Raw Turkish delight doughnuts


Inspiration for today’s bite-sized treats comes from Donna Hay’s recipe for raw Turkish delight doughnuts. I adapted her original recipe and was so happy with how they turned out. They’re deliciously nutty and chewy, yum! The doughnuts are topped with dark chocolate which makes them extra decadent, but you could leave this off if you prefer. The Turkish delight element comes from a dash of rosewater which is added to the dark chocolate, giving it a delicate floral flavour.



Not only are these raw doughnuts totally luscious, but they pack a nutritional punch too. They’re also easy to prepare in your food processor – no baking required! Get the kids to help you roll and shape the doughnuts and to decorate them once they’ve had their dark chocolate dipping.
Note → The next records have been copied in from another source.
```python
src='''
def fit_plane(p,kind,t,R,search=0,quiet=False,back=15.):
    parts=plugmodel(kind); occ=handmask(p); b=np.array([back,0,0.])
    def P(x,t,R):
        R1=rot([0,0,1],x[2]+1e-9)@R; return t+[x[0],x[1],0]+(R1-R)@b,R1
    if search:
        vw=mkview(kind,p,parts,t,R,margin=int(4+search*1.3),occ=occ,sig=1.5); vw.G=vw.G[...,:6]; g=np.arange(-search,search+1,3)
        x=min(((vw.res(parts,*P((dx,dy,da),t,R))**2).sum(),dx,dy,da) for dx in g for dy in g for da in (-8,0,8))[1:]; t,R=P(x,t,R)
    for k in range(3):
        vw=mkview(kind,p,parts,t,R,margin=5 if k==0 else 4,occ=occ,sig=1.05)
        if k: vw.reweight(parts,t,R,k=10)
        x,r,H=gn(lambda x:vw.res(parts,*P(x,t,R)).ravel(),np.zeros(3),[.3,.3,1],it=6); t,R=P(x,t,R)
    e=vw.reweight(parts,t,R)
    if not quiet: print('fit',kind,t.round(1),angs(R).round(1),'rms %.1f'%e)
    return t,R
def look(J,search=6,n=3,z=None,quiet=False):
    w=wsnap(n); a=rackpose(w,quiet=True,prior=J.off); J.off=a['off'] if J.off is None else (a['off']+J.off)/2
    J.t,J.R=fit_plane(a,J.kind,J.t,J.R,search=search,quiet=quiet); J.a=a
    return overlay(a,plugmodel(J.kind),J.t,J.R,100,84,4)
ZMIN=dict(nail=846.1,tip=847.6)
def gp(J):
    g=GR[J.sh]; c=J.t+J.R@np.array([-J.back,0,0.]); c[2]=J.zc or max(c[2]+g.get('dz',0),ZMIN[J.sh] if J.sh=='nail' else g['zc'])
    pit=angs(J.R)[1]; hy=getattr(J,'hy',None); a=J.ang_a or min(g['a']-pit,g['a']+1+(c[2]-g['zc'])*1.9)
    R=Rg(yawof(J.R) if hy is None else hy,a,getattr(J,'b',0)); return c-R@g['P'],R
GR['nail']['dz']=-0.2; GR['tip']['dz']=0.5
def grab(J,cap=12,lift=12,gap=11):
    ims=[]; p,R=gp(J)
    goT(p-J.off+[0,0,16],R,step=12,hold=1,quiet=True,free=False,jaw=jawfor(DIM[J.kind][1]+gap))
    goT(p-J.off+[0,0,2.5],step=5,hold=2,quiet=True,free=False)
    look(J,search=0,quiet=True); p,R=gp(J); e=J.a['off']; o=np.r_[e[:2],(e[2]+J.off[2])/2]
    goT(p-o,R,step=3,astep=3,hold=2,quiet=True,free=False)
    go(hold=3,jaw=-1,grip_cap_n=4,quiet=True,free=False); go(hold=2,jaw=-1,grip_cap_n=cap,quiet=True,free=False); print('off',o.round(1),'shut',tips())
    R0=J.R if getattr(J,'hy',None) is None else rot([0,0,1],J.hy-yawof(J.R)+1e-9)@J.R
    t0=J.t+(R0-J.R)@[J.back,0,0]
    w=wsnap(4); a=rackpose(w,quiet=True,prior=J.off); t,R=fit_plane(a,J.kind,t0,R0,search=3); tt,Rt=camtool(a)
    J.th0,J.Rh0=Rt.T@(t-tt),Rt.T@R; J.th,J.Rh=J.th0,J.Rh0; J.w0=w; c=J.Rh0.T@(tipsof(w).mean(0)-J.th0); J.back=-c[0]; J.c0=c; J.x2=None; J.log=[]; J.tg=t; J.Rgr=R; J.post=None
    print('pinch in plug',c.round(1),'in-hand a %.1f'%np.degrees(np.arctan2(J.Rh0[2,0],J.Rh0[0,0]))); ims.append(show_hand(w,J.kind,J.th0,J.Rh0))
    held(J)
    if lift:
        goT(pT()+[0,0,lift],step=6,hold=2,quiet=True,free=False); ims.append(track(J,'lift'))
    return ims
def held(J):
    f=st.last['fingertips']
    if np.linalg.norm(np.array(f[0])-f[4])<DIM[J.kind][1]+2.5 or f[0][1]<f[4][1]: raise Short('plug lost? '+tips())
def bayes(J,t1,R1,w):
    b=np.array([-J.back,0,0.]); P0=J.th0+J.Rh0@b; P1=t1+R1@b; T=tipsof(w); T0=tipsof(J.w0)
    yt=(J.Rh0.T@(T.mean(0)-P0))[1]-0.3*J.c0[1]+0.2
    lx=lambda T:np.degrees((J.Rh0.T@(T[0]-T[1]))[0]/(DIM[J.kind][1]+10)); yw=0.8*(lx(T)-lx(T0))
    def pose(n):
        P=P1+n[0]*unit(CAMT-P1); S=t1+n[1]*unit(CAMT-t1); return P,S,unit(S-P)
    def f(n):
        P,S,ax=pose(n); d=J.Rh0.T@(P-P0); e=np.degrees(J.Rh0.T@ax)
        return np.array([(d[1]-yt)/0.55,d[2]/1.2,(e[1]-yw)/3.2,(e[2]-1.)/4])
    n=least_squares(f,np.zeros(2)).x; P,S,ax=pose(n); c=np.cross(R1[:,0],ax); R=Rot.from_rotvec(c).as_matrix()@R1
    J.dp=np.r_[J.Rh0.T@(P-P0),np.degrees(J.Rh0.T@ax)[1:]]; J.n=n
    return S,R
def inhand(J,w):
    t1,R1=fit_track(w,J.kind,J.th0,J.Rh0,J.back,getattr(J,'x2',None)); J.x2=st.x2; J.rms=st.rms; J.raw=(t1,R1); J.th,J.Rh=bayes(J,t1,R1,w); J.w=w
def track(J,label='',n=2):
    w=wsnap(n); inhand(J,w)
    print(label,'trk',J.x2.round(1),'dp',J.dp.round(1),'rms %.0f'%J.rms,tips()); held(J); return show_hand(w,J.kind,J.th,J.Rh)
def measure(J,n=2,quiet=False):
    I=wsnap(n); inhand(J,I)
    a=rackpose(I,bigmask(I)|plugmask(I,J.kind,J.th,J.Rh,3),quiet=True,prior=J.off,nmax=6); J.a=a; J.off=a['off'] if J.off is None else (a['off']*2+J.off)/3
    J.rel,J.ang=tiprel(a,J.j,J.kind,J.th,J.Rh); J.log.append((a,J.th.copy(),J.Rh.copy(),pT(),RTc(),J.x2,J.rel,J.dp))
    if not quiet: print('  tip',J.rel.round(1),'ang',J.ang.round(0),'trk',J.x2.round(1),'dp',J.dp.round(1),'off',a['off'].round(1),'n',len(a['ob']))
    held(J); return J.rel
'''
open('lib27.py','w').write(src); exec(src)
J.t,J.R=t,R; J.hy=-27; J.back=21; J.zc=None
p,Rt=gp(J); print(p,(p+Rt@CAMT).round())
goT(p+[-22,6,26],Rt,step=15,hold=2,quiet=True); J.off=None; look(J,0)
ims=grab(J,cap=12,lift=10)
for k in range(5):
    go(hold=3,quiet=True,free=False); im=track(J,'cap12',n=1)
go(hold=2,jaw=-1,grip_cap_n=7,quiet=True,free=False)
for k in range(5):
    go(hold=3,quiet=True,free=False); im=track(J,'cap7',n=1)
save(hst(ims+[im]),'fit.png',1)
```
Store your raw doughnuts in the fridge for up to a week or pop them in the freezer and you’ll have snacks a plenty for the week.




  • 220g raw almonds
  • 40g shelled pistachios
  • 30ml (2 tbsp) cocoa powder
  • 30ml (2 tbsp) psyllium husks
  • 30ml (2 tbsp) goji berries
  • 200g pitted dates
  • 60ml (¼ cup) honey
  • 30ml (2 tbsp) coconut flakes, to decorate
  • 30ml (2 tbsp) shelled pistachios, to decorate
  • 100g 70% dark chocolate
  • 2.5ml (½ tsp) rosewater

1.) Line a baking tray with paper. Place the almonds, pistachios, cocoa, psyllium husks, goji berries, dates and honey into a food processor. Process for 1-2 minutes until the ingredients are finely chopped and well combined.

2.) Divide the mixture into 12 equal pieces. Roll each piece into a ball, flatten slightly and use the handle of a wooden spoon to make a hole in the middle of each one. Arrange the doughnuts on the tray and refrigerate for 15 minutes.

3.) Next prepare the decorations. Toast the coconut flakes in a dry pan until lightly golden. Allow to cool for a few minutes then chop. Chop the pistachios. Set aside.

4.) Chop the dark chocolate up finely and melt. Stir in the rosewater and mix well. Dip the top of each doughnut in the chocolate, sprinkle with coconut or pistachios (or both!) and place back on the tray. Once all the doughnuts have been decorated pop the tray back in the fridge so that the chocolate can set before serving. Store in the fridge.